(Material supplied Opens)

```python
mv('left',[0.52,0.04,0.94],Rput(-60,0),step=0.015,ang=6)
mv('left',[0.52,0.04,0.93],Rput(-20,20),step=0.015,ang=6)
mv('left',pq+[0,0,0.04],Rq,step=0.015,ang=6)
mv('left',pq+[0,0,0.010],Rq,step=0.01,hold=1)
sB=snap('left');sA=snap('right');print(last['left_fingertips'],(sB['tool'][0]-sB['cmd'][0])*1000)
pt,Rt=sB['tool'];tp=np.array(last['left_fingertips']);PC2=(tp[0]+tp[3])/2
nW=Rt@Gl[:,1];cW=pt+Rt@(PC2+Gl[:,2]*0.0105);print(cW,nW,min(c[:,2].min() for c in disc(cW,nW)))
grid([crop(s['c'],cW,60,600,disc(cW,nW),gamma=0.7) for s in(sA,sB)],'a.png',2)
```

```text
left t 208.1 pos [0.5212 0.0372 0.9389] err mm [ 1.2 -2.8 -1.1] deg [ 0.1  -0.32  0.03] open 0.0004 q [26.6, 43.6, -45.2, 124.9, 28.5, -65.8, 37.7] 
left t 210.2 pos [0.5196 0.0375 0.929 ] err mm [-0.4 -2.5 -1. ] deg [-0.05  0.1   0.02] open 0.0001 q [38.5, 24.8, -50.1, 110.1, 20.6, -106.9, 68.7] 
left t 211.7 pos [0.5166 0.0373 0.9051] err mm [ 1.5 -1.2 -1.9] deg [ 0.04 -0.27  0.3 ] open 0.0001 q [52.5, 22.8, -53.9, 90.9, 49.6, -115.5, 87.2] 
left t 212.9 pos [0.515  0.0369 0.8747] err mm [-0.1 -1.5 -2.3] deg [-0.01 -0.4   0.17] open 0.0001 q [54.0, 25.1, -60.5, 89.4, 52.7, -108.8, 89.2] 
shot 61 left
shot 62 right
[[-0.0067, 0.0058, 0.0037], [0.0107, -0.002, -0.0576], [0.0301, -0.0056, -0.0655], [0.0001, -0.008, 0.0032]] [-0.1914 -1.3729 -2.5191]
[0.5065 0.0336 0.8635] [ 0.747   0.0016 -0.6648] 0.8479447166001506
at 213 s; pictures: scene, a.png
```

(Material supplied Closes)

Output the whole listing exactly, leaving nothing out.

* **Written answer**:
```python
mv('left',[0.52,0.04,0.94],Rput(-60,0),step=0.015,ang=6)
mv('left',[0.52,0.04,0.93],Rput(-20,20),step=0.015,ang=6)
mv('left',pq+[0,0,0.04],Rq,step=0.015,ang=6)
mv('left',pq+[0,0,0.010],Rq,step=0.01,hold=1)
sB=snap('left');sA=snap('right');print(last['left_fingertips'],(sB['tool'][0]-sB['cmd'][0])*1000)
pt,Rt=sB['tool'];tp=np.array(last['left_fingertips']);PC2=(tp[0]+tp[3])/2
nW=Rt@Gl[:,1];cW=pt+Rt@(PC2+Gl[:,2]*0.0105);print(cW,nW,min(c[:,2].min() for c in disc(cW,nW)))
grid([crop(s['c'],cW,60,600,disc(cW,nW),gamma=0.7) for s in(sA,sB)],'a.png',2)
```

```text
left t 208.1 pos [0.5212 0.0372 0.9389] err mm [ 1.2 -2.8 -1.1] deg [ 0.1  -0.32  0.03] open 0.0004 q [26.6, 43.6, -45.2, 124.9, 28.5, -65.8, 37.7] 
left t 210.2 pos [0.5196 0.0375 0.929 ] err mm [-0.4 -2.5 -1. ] deg [-0.05  0.1   0.02] open 0.0001 q [38.5, 24.8, -50.1, 110.1, 20.6, -106.9, 68.7] 
left t 211.7 pos [0.5166 0.0373 0.9051] err mm [ 1.5 -1.2 -1.9] deg [ 0.04 -0.27  0.3 ] open 0.0001 q [52.5, 22.8, -53.9, 90.9, 49.6, -115.5, 87.2] 
left t 212.9 pos [0.515  0.0369 0.8747] err mm [-0.1 -1.5 -2.3] deg [-0.01 -0.4   0.17] open 0.0001 q [54.0, 25.1, -60.5, 89.4, 52.7, -108.8, 89.2] 
shot 61 left
shot 62 right
[[-0.0067, 0.0058, 0.0037], [0.0107, -0.002, -0.0576], [0.0301, -0.0056, -0.0655], [0.0001, -0.008, 0.0032]] [-0.1914 -1.3729 -2.5191]
[0.5065 0.0336 0.8635] [ 0.747   0.0016 -0.6648] 0.8479447166001506
at 213 s; pictures: scene, a.png
```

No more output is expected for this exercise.